Но Миша уже нёс в обеих руках, как два ведра, баян и ящик. Следом петлей тащился соединявший их кабель. Не доходя, Миша оставил ящик на полу, а баян опустил на колени музыканту. Василий Степанович подскочил: раскалённые брюки обожгли ноги. Он едва не уронил инструмент. Потом утвердил его на коленях и, раз уж отступать было некуда, постарался как можно более лихо накинуть ремни на плечи. И машинально поставил пальцы туда, где начинается “Когда б имел златые горы...” Но, покосившись на инженера, опустил руку.
– Давай, давай. Что-нибудь для души, – подбодрил Миша.
– Для души? – повторил трубач. Некоторое время он помедлил, как бы сосредотачиваясь, а на самом деле для важности. Затем тряхнул волосами (точнее, в основном залысинами) и вдохновенно заиграл.
По экрану метнулся синий сполох. Простенькая мелодия недружно расширилась, в ней появились украшения. Стенка ящика стала бурой, по ней поплыли рыжие пятна. Исполнитель запустил длинную фиоритуру с пронзительными вскриками. Экран сделался устойчиво серым...
Оркестрант прервал игру и поковырялся в пуговках баяна:
– Не настроено, что ли...
– Возможно, пьеса... не совсем удачная, – возразил Борис Семёнович. – Если позволите, я предложу вам ноты.
Интерпретатор побагровел. Он играл собственный опус.
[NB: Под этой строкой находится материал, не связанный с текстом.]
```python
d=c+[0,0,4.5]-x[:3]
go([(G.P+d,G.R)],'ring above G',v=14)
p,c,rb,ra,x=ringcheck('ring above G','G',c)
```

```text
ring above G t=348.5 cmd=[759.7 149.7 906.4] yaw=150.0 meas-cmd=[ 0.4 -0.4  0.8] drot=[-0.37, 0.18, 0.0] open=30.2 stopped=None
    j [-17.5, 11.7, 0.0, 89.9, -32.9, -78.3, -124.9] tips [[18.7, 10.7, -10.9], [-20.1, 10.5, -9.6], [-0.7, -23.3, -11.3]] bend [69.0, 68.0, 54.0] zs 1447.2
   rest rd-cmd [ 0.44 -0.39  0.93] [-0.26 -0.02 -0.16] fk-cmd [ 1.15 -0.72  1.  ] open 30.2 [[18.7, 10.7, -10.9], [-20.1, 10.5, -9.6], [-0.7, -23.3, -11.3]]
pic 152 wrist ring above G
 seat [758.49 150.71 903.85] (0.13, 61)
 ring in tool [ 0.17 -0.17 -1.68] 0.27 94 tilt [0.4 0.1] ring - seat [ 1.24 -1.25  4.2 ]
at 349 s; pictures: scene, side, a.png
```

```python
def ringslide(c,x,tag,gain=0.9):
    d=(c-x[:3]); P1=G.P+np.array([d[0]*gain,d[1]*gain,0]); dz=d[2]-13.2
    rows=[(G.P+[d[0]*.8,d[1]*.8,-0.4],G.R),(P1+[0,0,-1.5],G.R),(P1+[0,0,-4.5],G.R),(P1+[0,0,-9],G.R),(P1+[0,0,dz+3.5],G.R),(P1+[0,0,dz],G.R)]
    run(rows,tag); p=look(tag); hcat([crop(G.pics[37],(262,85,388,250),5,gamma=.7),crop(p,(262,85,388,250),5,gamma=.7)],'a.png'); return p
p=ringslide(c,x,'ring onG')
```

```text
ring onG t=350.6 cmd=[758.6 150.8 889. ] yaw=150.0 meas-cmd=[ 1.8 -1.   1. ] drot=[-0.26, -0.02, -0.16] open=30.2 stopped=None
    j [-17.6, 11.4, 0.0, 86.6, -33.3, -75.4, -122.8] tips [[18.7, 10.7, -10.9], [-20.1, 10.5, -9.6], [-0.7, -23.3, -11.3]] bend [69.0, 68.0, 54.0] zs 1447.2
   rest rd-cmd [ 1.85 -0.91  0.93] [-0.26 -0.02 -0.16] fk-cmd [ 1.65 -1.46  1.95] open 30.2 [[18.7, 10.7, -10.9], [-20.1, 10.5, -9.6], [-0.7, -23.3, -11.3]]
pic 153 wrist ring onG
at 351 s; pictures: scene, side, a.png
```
Ставров вынул из кармана неожиданно затрёпанный блокнот и полистал его. Чтобы скрыть конфуз, неловкий сочинитель свысока осведомился:
– Ваше произведение?
Инженер ответил только удивлённым взглядом и поднял перед Василием Степановичем раскрытую рукопись. Трубач снизошёл до неё и долго читал, непроизвольно надув щёки. Наконец собрался с духом и очертя голову пустился по нотным линейкам и по клапанам.
Этюд начинался едва не одними паузами. На экране они сопровождались чернотой. Затем стало повеселее, темп ускорился. Появились фиолетовые и голубые тона. Пошли хитрые узоры в мелодии, зелёные и жёлтые всплески на экране. После нескольких смеющихся созвучий произведеньице завершилось триолями и оранжево-красным пламенем.
– Ишь! – признал музыкант, отпуская кнопки. – Что это?
Инженер переглянулся с фотографом и спросил:
– Простите, а чьё авторство вы могли бы предположить?
Василий Степанович точно отличал, пожалуй, только Щедрина от Моцарта. Тем не менее он не захотел ударить лицом в грязь и заявил:
– Ранний Прокофьев.
– Да? – вдумчиво произнёс Ставров. – Надо будет проверить... Изящная пьеска, не правда ли? Михаил! Сбегай ко мне, на столе нотная тетрадь, принеси.
Фотограф исчез.
– Поставьте инструмент, Василий Степанович. Я очень и очень рад был увидеть профессиональное исполнение. Что же касается присланного вам вознаграждения...
– Да, – заинтересовался трубач и опустил баян на пол.